Подхватив чемоданчик и сумочку, Элизабет устремилась к себе, едва держась на трясущихся ногах.

Уже в своей комнате она опустила вещи на низкий сундучок и, дрожа, села на кровать. В дверь был врезан замок, но она знала, что запираться нет необходимости - Куинн не придет, он дождется, чтобы пришла она.

Нет, ей нельзя, ни в коем случае нельзя с ним связываться. Это было бы полным сумасшествием.

Однако воспоминание о его страсти, словно огромный кулак, сжимало ей сердце. У нее болела грудь, воля готова была изменить ей.

Этого нельзя было допустить.

Склонив голову, крепко сцепив руки, Элизабет боролась со своим желанием.

И победила.

ГЛАВА ШЕСТАЯ

Она оглядела просторную комнату: белые стены, низкие потолочные балки, половицы из мореного дуба, старинная мебель. Она всегда любила эту комнату за простоту и вид на бухту и старый город.

Как и говорил Куинн, все осталось почти без изменений. На кровати лежало ее любимое лоскутное покрывало ручной работы, в ванной висели полотенца ее любимого персикового цвета, как будто в доме ждали ее возвращения.

В шкафу еще осталось кое-что из одежды, кругом были разбросаны ее личные вещи: дорожный будильничек, очки, программка поп-концерта, а на пузатом комоде в простой деревянной рамке стояла фотография ее и Генри.

Элизабет долго смотрела на снимок. У Куинна была фигура как у отца, однако в остальном на Генри больше походил младший сын. Оба были курносыми, у обоих была небольшая щель между верхними передними зубами.

Генри был добрым и внимательным, действительно хорошим человеком. Он скупо улыбался, но обладал отменным чувством юмора. Этот сильный человек, ростом под два метра, мухи не обидел бы.

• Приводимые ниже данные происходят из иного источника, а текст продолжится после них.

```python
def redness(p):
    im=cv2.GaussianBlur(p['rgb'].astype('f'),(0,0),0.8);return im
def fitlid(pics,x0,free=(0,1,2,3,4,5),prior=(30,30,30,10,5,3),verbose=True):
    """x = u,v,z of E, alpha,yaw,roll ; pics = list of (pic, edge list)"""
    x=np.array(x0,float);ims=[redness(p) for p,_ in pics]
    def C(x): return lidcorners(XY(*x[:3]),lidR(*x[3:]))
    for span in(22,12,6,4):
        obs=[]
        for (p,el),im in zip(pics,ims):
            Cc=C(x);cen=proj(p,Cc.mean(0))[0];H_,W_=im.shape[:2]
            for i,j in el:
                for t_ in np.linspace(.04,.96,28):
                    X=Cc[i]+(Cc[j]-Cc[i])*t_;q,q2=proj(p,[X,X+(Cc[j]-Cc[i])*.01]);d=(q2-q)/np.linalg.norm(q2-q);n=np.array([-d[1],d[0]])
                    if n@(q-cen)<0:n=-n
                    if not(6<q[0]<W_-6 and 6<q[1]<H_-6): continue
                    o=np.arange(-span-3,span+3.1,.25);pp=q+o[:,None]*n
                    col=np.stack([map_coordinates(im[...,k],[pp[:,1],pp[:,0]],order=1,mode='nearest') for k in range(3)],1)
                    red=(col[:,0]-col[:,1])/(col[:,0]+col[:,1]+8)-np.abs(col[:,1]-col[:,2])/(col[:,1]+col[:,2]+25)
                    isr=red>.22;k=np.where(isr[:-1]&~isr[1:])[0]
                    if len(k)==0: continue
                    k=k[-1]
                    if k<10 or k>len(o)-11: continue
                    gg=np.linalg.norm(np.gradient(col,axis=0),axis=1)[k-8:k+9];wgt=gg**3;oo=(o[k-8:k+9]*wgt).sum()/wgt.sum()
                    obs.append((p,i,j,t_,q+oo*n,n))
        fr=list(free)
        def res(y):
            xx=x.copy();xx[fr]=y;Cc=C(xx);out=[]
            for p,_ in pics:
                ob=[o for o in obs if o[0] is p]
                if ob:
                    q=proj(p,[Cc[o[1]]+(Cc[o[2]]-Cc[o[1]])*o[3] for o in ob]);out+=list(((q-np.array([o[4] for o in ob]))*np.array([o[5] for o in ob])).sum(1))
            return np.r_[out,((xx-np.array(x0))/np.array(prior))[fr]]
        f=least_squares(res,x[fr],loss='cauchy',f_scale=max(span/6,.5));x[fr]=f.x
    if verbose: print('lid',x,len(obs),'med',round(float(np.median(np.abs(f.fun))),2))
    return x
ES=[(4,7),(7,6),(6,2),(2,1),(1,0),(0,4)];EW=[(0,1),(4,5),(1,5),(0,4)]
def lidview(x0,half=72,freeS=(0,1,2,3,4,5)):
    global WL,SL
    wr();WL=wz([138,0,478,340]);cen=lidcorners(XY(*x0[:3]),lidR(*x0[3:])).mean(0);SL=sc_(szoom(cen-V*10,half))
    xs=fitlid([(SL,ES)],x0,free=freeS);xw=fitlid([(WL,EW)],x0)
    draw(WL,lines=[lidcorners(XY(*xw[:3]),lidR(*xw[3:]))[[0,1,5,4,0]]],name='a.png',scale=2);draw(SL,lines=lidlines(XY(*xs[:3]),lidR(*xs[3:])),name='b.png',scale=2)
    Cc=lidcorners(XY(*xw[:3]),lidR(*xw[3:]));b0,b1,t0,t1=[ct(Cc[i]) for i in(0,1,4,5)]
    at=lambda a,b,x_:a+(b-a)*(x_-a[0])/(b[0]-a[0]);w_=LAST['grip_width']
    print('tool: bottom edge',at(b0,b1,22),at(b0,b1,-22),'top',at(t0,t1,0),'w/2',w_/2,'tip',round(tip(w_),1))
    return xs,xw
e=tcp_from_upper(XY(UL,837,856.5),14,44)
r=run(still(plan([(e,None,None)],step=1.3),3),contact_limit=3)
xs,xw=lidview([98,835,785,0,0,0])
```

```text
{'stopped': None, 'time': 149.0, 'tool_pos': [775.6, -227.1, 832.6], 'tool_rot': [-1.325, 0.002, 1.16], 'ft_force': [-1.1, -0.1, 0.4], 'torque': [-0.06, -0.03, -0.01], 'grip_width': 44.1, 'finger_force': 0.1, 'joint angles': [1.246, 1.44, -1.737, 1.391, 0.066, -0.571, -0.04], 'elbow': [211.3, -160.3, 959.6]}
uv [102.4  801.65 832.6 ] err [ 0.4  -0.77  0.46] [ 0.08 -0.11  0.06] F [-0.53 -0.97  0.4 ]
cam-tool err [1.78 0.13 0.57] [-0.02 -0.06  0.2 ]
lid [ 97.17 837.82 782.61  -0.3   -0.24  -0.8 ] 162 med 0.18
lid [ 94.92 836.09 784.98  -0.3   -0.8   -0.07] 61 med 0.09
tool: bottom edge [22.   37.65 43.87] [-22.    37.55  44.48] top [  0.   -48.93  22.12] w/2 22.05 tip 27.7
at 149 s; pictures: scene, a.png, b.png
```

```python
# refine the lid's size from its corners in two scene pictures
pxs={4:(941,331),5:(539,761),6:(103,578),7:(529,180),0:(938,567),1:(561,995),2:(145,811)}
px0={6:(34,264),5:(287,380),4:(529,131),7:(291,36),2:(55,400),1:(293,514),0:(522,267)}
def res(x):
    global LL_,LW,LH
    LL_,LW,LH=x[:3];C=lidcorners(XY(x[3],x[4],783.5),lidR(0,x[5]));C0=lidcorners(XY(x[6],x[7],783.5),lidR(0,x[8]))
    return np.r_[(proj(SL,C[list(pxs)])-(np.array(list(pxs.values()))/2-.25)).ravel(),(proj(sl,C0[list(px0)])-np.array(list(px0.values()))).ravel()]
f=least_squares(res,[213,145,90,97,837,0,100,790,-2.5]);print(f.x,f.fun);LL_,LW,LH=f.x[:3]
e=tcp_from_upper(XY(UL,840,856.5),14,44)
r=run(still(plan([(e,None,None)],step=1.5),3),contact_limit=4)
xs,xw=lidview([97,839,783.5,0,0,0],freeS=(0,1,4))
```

С пышной копной серебристых волос, с моложавым лицом, он казался значительно моложе своих лет.

Фотография была сделана в тихий солнечный день на исходе лета. На Элизабет было простое ситцевое платьице и босоножки, волосы собраны в хвостик. Она казалась беспечной девчонкой.

Генри, в свободных брюках и рубашке с короткими рукавами, покинул свое кресло, чтобы совершить ежедневную прогулку вдоль террасы. В одной руке он держал трость, второй опирался на плечи Элизабет.

Он отпустил какую-то шутку, Элизабет засмеялась, подняв к нему лицо, и тут явился Пери с фотоаппаратом.

Обстановка была радостной и невинной, но теперь она видела, что при желании все можно было истолковать совсем иначе.

Чего Куинн, конечно, и не преминет сделать.

Элизабет вздохнула и поставила фотографию на место.

В голове снова завертелись мысли о Куинне. Она открыла чемоданчик - он ничего не забыл: кроме рубашки и пеньюара, лучшего, из атласа цвета слоновой кости, положил две пары трусиков, туфли на низких каблуках, две пары колготок, тонкое шерстяное платье, юбку, свитер и запасную косметичку. Элизабет невольно восхитилась: иному мачо ничего такого и в голову не пришло бы, подумала она, залезая под душ. А если бы и пришло, он отмахнулся бы от этой мысли как унижающей его достоинство.

Но Куинн всегда был непредсказуем: то суровый и грубый, то нежный и ласковый, то заботливый, то беспардонный.

Она так и не поняла, какой он на самом деле, она просто любила его глубоко и страстно, так что сама себе удивлялась.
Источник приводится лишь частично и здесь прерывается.